Skydiving and parachute jumping in Houston, Texas and South Florida

Skydiver Training Tip: To Land Off or Not?

Scenario: You’re under a good canopy at 2000 feet. You are downwind of the drop zone and aren’t sure you can make it to the landing area. Between you and the drop zone are trees, brush, power lines, and likely all manner of unpleasant critters. Behind you is a wide open field. What do you do?

a) Get on your rear risers or toggles, trim out your canopy for a flat glide, pull up your knees to reduce drag, and try to clear the obstacles.

b) Start looking for an alternate landing area.

c) Aim for the center of the biggest tree so you can grab onto it when you land there and not fall out of it.

d) Transfer your landing pattern to the open field behind you and aim for the center of it.

Remember back to your student training… at what altitude were you taught to select a suitable landing area? That’s right–2000 feet.
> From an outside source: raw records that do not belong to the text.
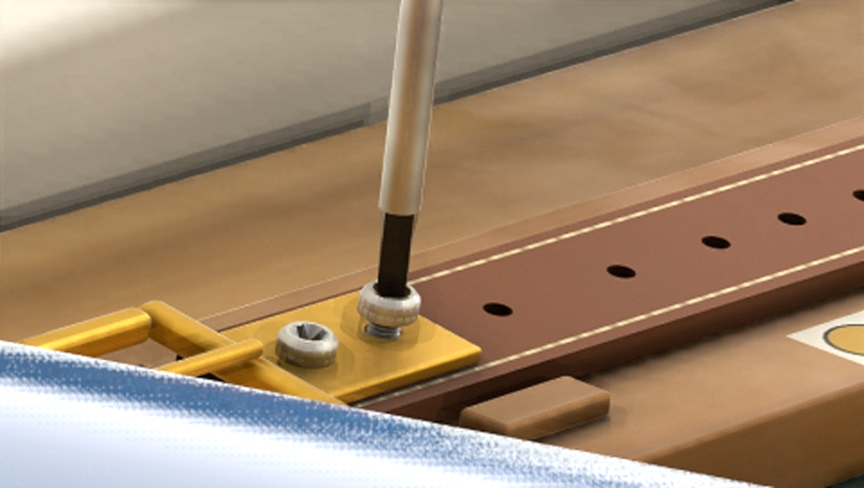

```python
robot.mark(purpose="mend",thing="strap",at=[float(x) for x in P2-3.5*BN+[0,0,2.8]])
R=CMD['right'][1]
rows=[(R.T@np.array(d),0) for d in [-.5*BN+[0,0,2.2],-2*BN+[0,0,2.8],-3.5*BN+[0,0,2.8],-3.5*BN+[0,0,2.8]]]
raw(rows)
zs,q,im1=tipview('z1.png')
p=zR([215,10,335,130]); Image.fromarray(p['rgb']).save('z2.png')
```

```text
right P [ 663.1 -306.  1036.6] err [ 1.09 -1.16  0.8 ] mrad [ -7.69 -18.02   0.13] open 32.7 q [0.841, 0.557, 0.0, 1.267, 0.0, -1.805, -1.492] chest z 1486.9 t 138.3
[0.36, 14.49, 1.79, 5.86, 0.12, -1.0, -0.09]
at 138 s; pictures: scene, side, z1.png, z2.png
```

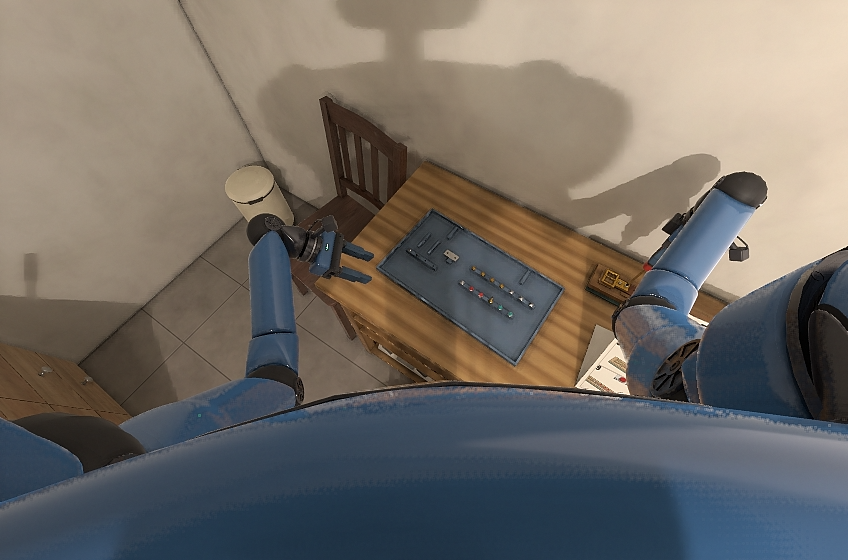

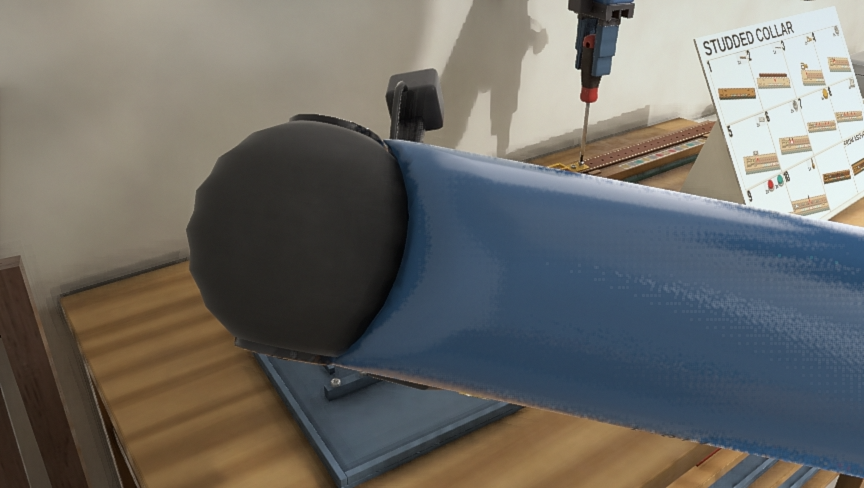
Above 2500 feet you should have done a controllability check and begun evaluating potential landing areas (free of hazards) nearby.

So let’s look at the answers.

(a) Get on your rear risers or toggles, trim out your canopy for a flat glide, pull up your knees to reduce drag, and try to clear the obstacles.
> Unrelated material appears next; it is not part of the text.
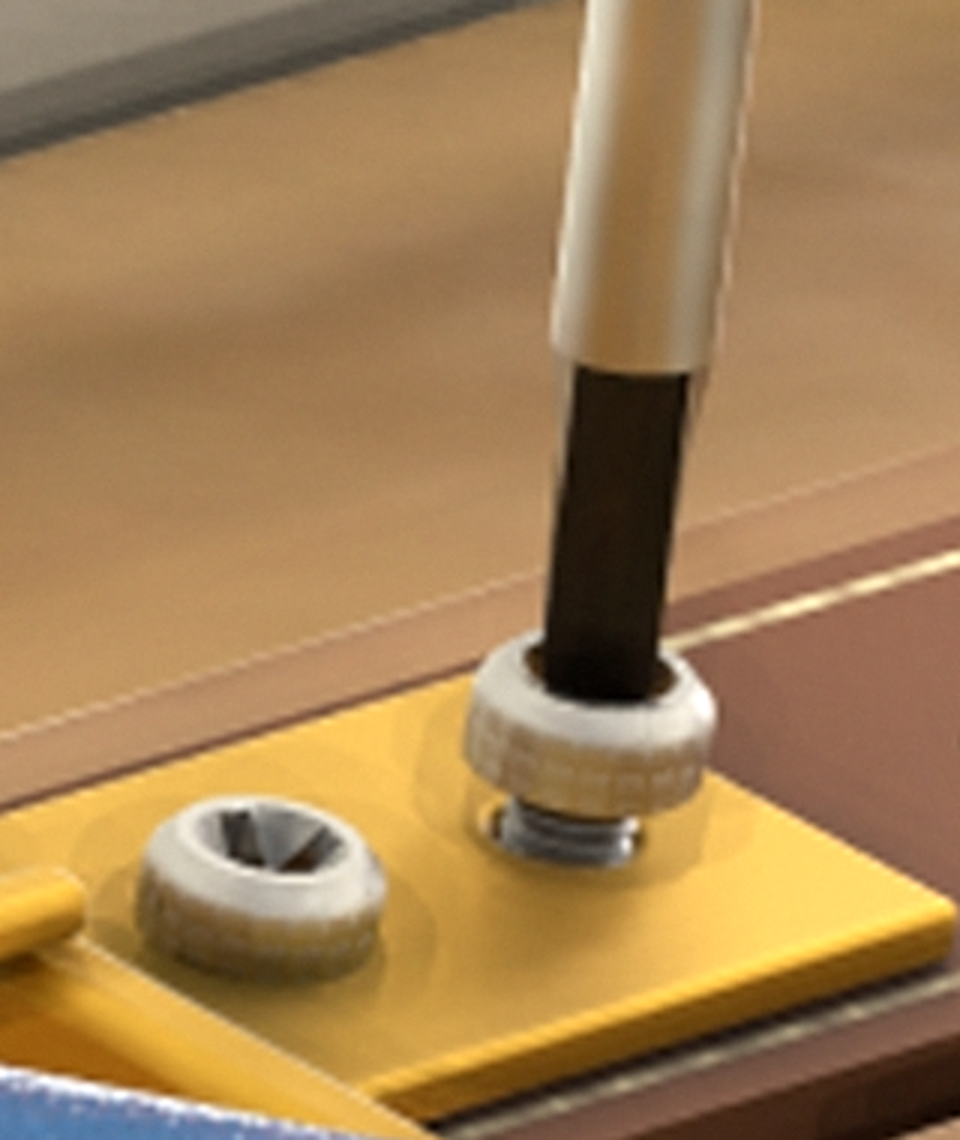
Good answer–if you were well above 2000 feet, not AT 2000 feet. By 2000 feet, you should have already selected an easily reachable, safe landing area.

(b) Start looking for an alternate landing area. 
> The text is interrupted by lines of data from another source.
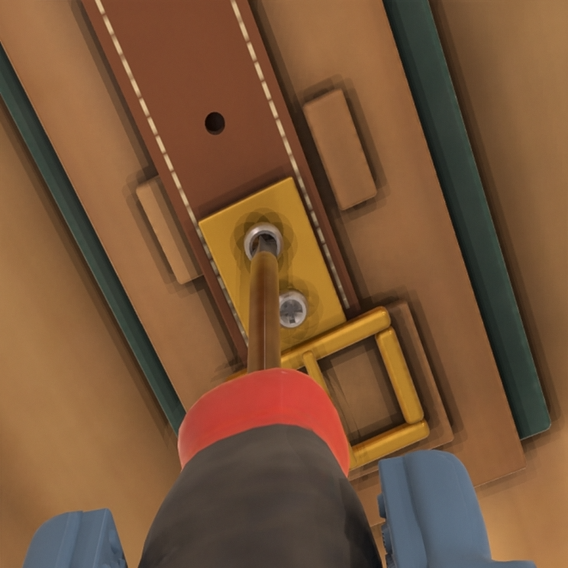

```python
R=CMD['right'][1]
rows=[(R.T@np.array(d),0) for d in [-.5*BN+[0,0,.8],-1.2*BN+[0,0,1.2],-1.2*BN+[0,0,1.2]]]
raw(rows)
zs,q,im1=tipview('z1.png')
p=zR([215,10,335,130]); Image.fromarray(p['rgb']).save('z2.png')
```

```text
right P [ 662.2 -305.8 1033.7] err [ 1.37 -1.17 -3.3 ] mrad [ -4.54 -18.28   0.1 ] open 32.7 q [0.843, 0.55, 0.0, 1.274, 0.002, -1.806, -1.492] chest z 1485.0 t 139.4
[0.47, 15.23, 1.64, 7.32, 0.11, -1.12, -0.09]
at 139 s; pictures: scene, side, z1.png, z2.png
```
By 2000 feet, you should have already done this so you can make a choice with sufficient altitude to achieve a good pattern starting point.

c) Aim for the center of the biggest tree so you can grab onto it when you land there. 

This is only a good plan if you have failed to select an appropriate landing area in time to reach it. It’s an emergency technique, not a plan.

d) Transfer your landing pattern to the open field behind you and aim for the center of it.

DING DING DING! By 2000 feet, you should have decided on a safe area to land, whether that is on the drop zone or not. Don’t get fixated on the drop zone landing area; be realistic about whether you are certain you can make that area. If not, look all around you. Like they’re always telling us on commercial airline flights, the safest emergency plan may be behind you.

Select a suitable area, transfer your pattern to that area, and land just as if you would if you were “home.” On the way down, take a quick look around for the easiest way to walk to the drop zone or the nearest road for a pickup.

Safe landings and blue skies!

One comment

  1. Mike /

    Another point is that whilst you might get an open field, your alternate landing area is always likely to have a few hazards. It’s important to be aware of these, but don’t get target fixation and accidentally steer towards them. Remember to PLF if you can’t see the ground properly (e.g. in crops or vegetation) as it could be further than you think – nobody’s there to see your cool running landing so stay safe and take a roll!